Torah scrolls prepared for reading on Shmini Atzeret and Simchat Torah
In Israel, Shmini Atzeret and Simchat Torah are celebrated on the same day — a combination of solemnity and joy. Public domain, via Wikimedia Commons

The custom of pledging tzedakah (charitable donations) during Yizkor — “in memory of” the deceased — adds a practical dimension: the dead are honored not only with words but with acts of generosity in their name.

Shmini Atzeret and Simchat Torah

In Israel, Shmini Atzeret and Simchat Torah are combined into a single day. The solemn Geshem prayer and Yizkor memorial are followed by the ecstatic celebration of completing the annual Torah reading cycle — dancing with Torah scrolls, singing, and general joyousness. The emotional range of this single day — from weeping for the dead to dancing with the living — is extraordinary.

In the diaspora, where two days of holiday are observed, Shmini Atzeret and Simchat Torah are separate: Shmini Atzeret on the first day (22 Tishrei) and Simchat Torah on the second (23 Tishrei). This separation gives each celebration its own space but also means that diaspora Jews experience the holiday season differently from their Israeli counterparts.

The Quiet Power

Shmini Atzeret does not have the drama of Yom Kippur or the spectacle of Sukkot. It does not have a signature ritual — no shofar, no fasting, no sukkah, no four species. What it has is something subtler: the suggestion that the most important moments are not the grand ones but the quiet ones. Not the feast but the conversation after the guests have left. Not the performance but the lingering silence.

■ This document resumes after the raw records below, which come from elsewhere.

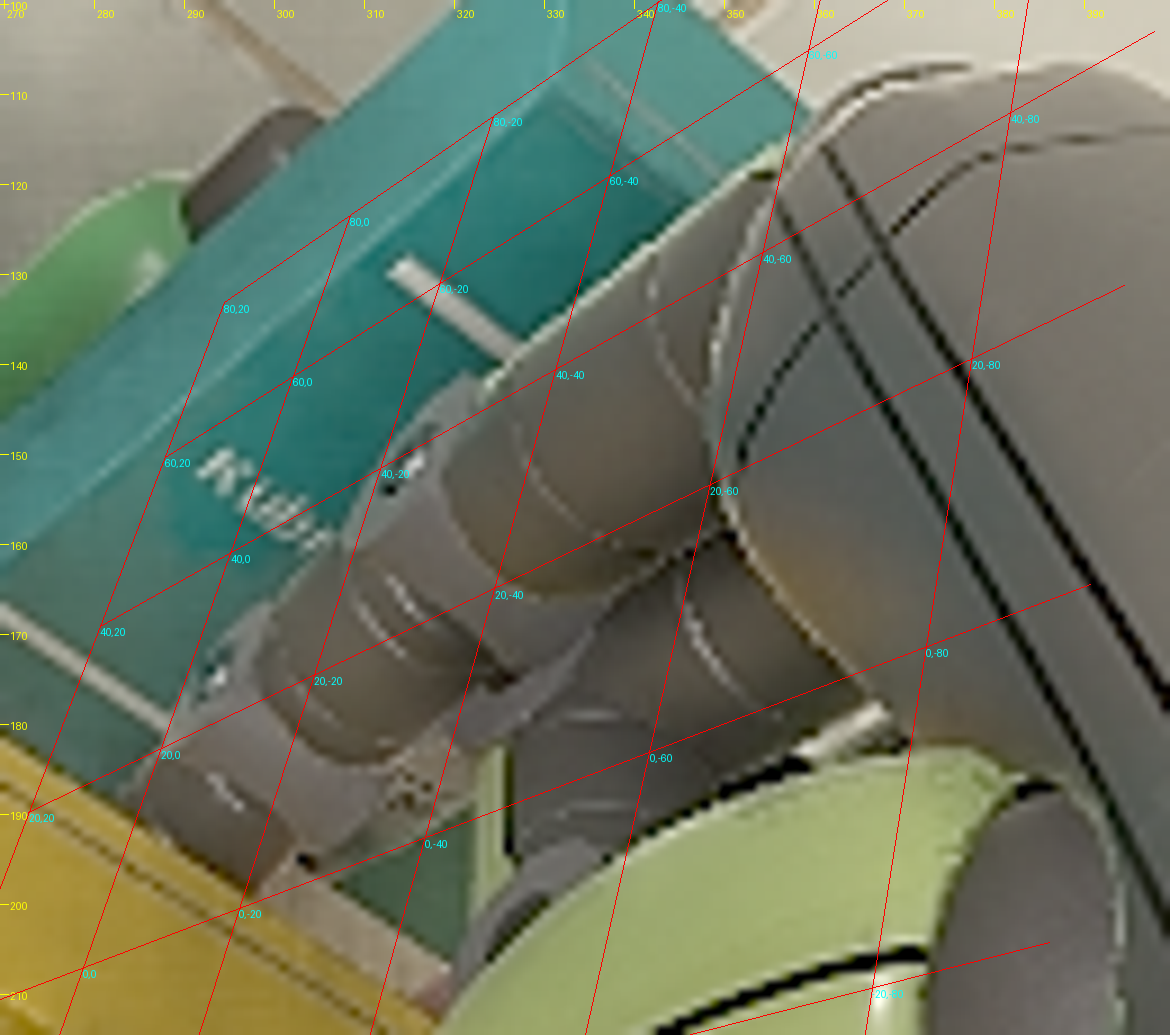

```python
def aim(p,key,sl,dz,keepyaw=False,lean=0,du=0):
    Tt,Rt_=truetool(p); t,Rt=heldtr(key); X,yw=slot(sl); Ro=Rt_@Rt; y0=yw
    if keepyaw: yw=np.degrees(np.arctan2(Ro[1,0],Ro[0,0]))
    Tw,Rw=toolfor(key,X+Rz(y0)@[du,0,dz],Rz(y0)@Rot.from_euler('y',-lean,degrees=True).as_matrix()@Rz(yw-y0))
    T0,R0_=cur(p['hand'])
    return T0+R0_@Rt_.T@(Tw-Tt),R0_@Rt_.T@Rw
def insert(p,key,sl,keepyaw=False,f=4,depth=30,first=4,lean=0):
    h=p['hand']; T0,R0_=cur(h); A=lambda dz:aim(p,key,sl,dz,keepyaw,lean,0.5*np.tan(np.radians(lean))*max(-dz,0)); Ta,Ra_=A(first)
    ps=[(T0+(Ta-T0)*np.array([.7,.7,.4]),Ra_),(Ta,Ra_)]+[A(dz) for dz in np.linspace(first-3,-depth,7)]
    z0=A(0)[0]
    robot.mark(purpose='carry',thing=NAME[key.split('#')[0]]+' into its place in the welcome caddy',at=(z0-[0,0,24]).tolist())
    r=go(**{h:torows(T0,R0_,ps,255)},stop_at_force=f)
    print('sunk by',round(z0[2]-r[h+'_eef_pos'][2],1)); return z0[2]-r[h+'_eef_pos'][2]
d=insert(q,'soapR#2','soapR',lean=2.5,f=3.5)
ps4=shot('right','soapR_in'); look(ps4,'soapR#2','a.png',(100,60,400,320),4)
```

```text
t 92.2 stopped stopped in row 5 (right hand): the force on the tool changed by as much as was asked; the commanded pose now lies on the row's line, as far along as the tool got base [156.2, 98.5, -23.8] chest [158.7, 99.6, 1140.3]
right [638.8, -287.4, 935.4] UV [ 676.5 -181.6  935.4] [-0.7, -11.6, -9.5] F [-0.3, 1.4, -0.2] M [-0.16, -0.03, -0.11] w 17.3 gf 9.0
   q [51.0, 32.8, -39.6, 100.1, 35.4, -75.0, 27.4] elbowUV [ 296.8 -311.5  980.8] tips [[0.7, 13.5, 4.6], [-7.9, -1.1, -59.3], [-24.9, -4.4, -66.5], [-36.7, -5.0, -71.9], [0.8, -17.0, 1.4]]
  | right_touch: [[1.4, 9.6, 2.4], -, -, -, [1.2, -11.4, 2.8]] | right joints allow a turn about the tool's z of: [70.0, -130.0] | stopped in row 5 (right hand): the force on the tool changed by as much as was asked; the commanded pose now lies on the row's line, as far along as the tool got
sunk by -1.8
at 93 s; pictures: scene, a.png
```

In a Jewish calendar packed with holidays, observances, and rituals, Shmini Atzeret offers something rare: a day with almost no agenda. Just be here. Just stay a little longer. Just let the connection between heaven and earth hold for one more day before the long walk back into ordinary time.

“Your departure is difficult for me.” — God to Israel, according to the Midrash

That sentence — spoken, according to tradition, by the Creator of the universe — may be the most tender thing in all of Jewish literature. It is the heart of Shmini Atzeret, and it is enough.

Frequently Asked Questions

Is Shmini Atzeret part of Sukkot?

This is one of the great debates in Jewish law. The Torah lists Shmini Atzeret as the 'eighth day' after Sukkot, suggesting a connection, but also calls it 'atzeret' (assembly), implying an independent holiday. The Talmud says it is separate in six ways — including having its own blessing (Shehecheyanu), its own sacrifices, and its own identity. Most authorities treat it as a distinct holiday that happens to follow Sukkot.

Do you sit in the sukkah on Shmini Atzeret?

This depends on where you live and your tradition. In Israel, Shmini Atzeret is one day and people do NOT sit in the sukkah. In the diaspora, where Shmini Atzeret is observed for two days, Ashkenazi Jews typically eat in the sukkah on the first day (without the sukkah blessing) but not on the second. The paradox of sitting in a Sukkot structure on a non-Sukkot holiday has generated centuries of rabbinic discussion.

What is the Geshem prayer?

Geshem ('rain') is a solemn prayer for rain recited during the Musaf service on Shmini Atzeret. It marks the beginning of the rainy season in Israel and the start of adding 'mashiv haruach umorid hagashem' (who causes the wind to blow and the rain to fall) in the daily Amidah prayer. The prayer invokes the merit of biblical figures associated with water — Abraham, Isaac, Jacob, Moses, Aaron, and the twelve tribes.